Close to one of every 10 Wal-Mart employees is getting health insurance paid for by Arizona taxpayers, according to figures obtained Friday from the state.
The nearly 2,700 Wal-Mart workers represent about 1.9 percent of working people who are getting benefits from the Arizona Health Care Cost Containment System.
The company is the largest private employer in the state and has more workers getting state-paid health care than any other.
By contrast, other retailers in the top 15 list of private employers had rates of AHCCCS enrollment among their workers about half that of Wal-Mart's.
- Arizona Daily Star, 7/30/05
Wal-Mart's benefits package is so expensive that most of its employees cannot afford it. Wal-Mart officials have even been caught encouraging employees to apply for state benefits to cover health care costs.

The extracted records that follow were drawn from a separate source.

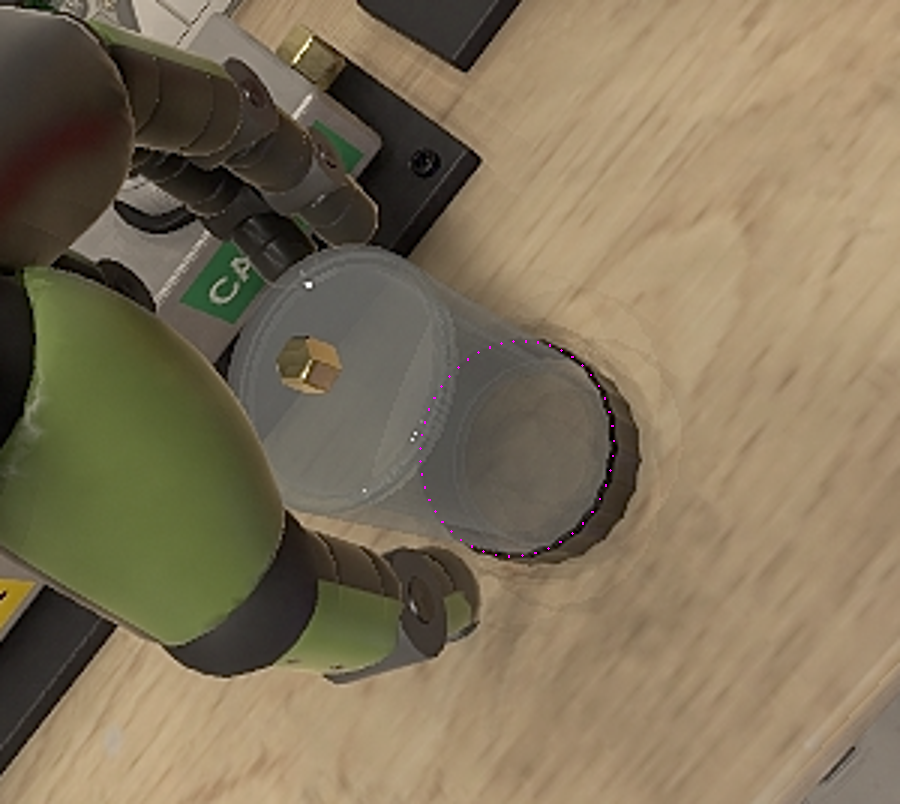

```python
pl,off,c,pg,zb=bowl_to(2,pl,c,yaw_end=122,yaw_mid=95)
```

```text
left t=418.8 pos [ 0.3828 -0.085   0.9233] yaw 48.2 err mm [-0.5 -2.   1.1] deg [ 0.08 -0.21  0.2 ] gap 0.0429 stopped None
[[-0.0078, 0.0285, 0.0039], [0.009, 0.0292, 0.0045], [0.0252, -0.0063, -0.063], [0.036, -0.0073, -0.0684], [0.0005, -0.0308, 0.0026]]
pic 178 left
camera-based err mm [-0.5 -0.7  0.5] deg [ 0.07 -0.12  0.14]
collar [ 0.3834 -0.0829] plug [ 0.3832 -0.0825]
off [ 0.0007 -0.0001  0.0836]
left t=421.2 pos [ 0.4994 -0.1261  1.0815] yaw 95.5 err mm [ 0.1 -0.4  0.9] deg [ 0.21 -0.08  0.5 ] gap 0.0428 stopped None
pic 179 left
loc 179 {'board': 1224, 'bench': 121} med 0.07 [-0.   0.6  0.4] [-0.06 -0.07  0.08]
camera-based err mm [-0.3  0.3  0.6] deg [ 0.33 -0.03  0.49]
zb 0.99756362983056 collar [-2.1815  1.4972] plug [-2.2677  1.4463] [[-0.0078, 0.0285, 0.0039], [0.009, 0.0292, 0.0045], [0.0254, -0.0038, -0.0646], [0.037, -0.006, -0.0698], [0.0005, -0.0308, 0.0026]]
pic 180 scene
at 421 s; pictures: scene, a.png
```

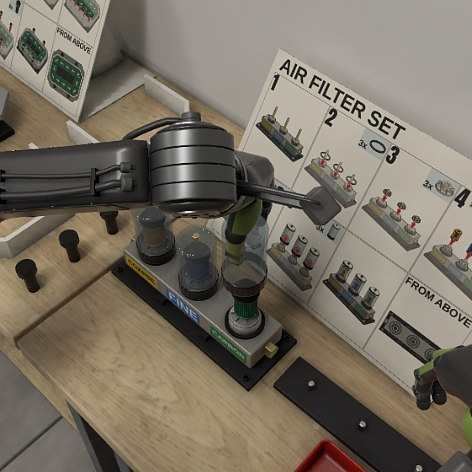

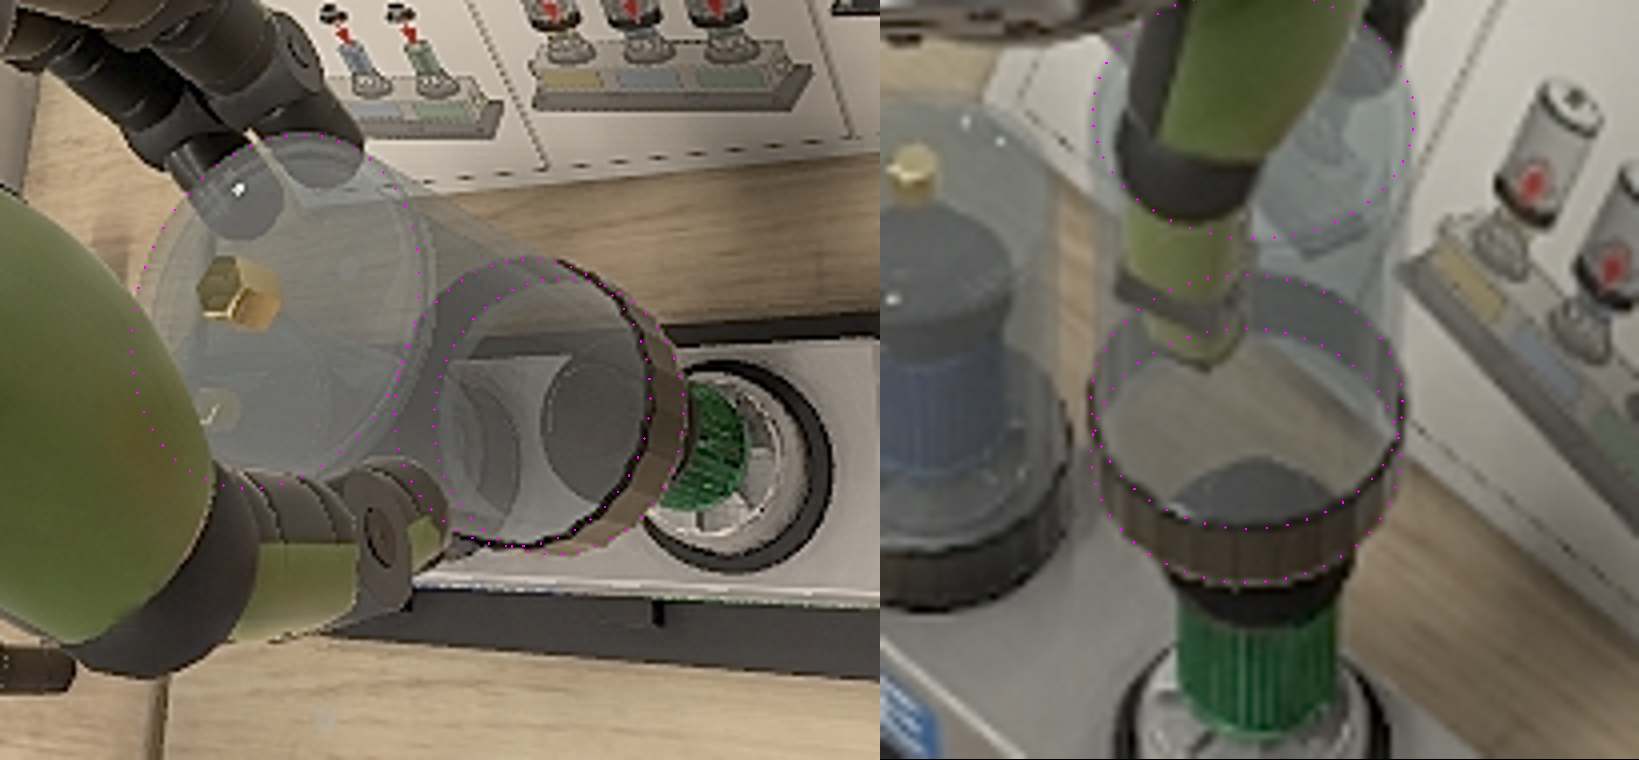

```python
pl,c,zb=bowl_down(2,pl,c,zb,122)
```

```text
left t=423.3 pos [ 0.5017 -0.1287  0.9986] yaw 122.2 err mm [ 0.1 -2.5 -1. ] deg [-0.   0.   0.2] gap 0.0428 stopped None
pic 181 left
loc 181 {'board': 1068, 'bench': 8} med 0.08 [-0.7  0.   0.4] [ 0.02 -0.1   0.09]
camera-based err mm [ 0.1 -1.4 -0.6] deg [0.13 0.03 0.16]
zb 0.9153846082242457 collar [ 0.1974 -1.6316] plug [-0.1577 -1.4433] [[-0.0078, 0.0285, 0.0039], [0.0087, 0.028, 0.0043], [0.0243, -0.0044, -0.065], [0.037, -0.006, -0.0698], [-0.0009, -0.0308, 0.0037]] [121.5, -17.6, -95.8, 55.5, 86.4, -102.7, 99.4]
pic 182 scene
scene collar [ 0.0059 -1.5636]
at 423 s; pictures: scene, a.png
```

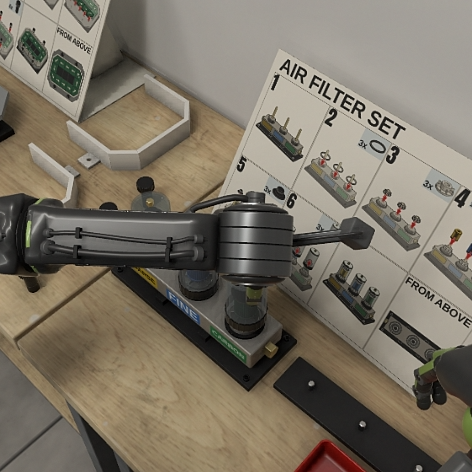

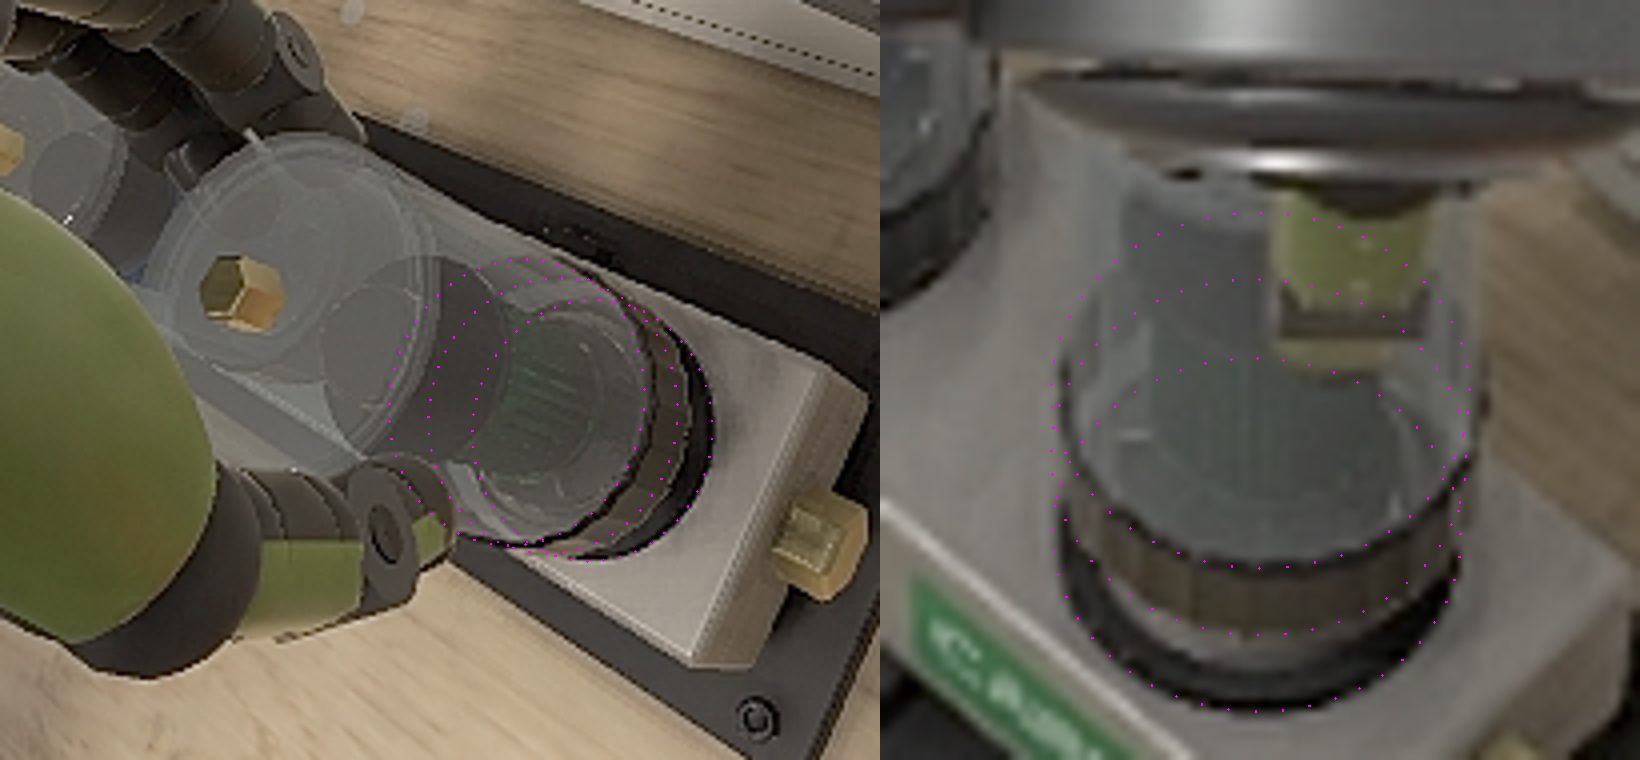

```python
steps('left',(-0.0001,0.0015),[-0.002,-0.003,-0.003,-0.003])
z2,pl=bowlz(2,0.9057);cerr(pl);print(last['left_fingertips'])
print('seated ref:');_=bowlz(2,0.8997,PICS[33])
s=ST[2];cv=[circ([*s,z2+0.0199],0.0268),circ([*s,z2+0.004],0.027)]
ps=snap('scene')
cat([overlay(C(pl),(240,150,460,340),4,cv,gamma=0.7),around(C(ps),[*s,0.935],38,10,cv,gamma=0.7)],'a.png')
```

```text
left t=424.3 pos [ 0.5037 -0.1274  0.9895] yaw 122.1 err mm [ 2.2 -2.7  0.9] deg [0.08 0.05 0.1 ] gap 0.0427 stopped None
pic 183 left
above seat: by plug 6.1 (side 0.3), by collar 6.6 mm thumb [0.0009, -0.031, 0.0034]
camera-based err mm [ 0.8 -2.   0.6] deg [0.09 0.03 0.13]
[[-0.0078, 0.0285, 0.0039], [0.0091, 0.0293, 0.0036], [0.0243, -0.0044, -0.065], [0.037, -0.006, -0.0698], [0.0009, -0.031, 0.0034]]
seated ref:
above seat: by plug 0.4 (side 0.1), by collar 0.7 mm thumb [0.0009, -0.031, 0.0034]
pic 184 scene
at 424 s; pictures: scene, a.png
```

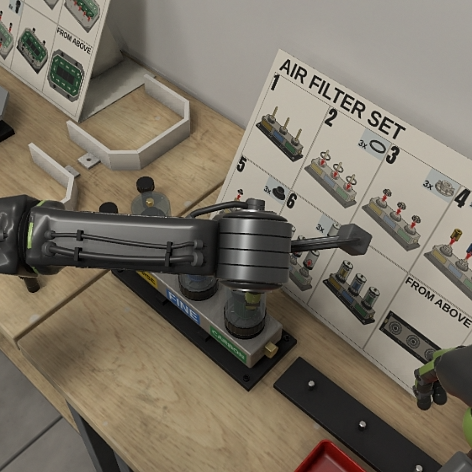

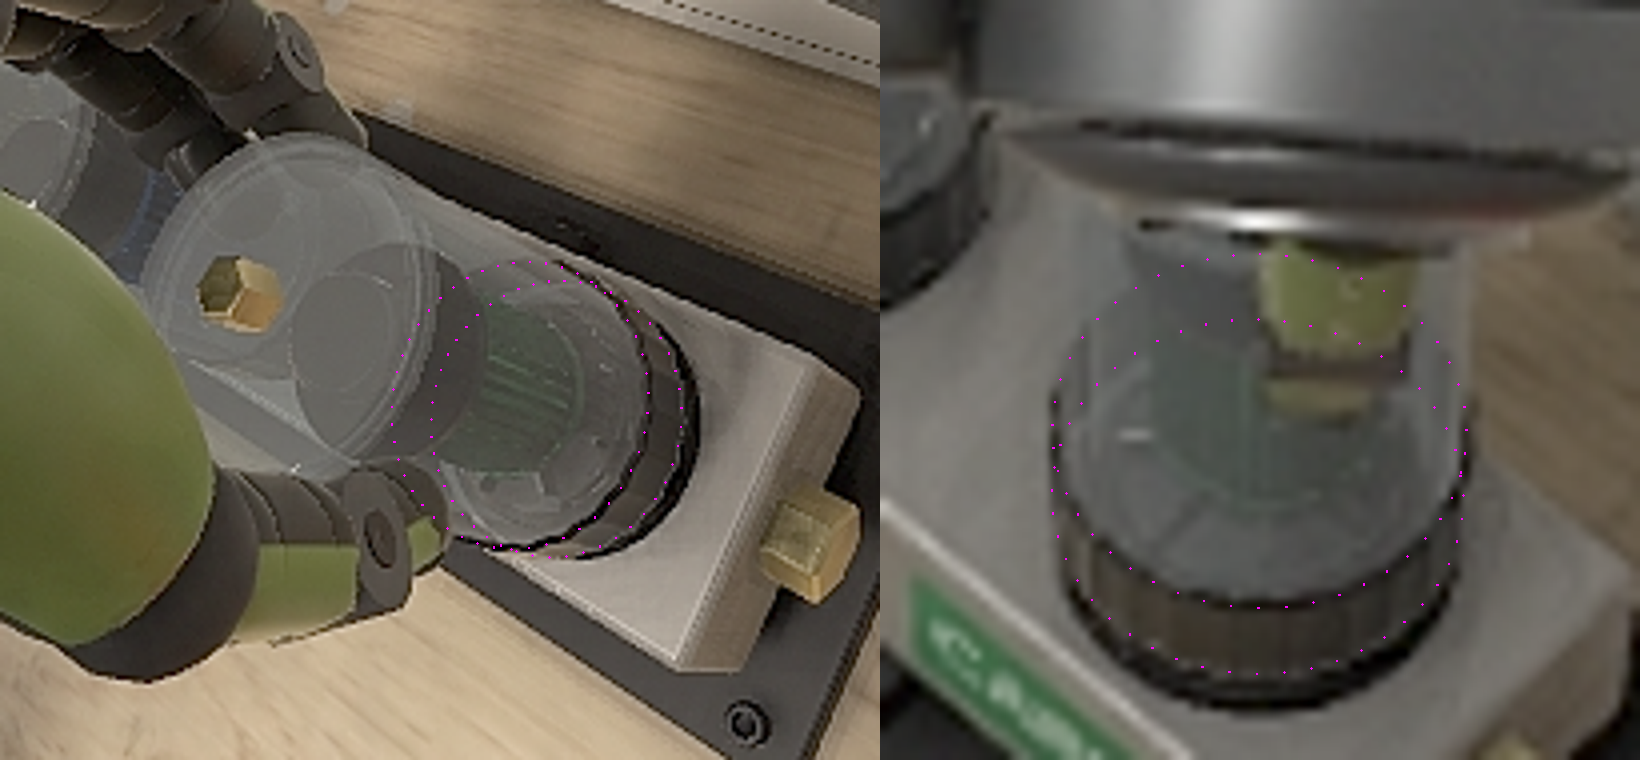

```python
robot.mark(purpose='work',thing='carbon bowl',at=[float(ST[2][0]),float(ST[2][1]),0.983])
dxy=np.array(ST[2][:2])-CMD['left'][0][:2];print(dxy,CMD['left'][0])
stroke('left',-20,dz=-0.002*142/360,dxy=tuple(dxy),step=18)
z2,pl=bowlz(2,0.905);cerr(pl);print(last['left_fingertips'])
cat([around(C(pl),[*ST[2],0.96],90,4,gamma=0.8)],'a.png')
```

Wal-Mart CEO Lee Scott reportedly admitted, "In some of our states, the public program may actually be a better value [than Wal-Mart's health care options]." Wal-Mart spokesperson Ron Bracy recently told the Arkansas Democrat Gazette, "Yeah, we have a lot of people on state rolls. We wish it wasn't so." Wal-Mart took in $10 billion in profits last year alone and has offered no comprehensive and affordable health care plan for its employees that would allow them to leave public assistance rolls.
In fact, their strategy to remedy a situation they claim to regret is not to boost wages or benefits, but to deny there is a problem and spend millions that could go to benefit workers on a public relations campaign to improve their image.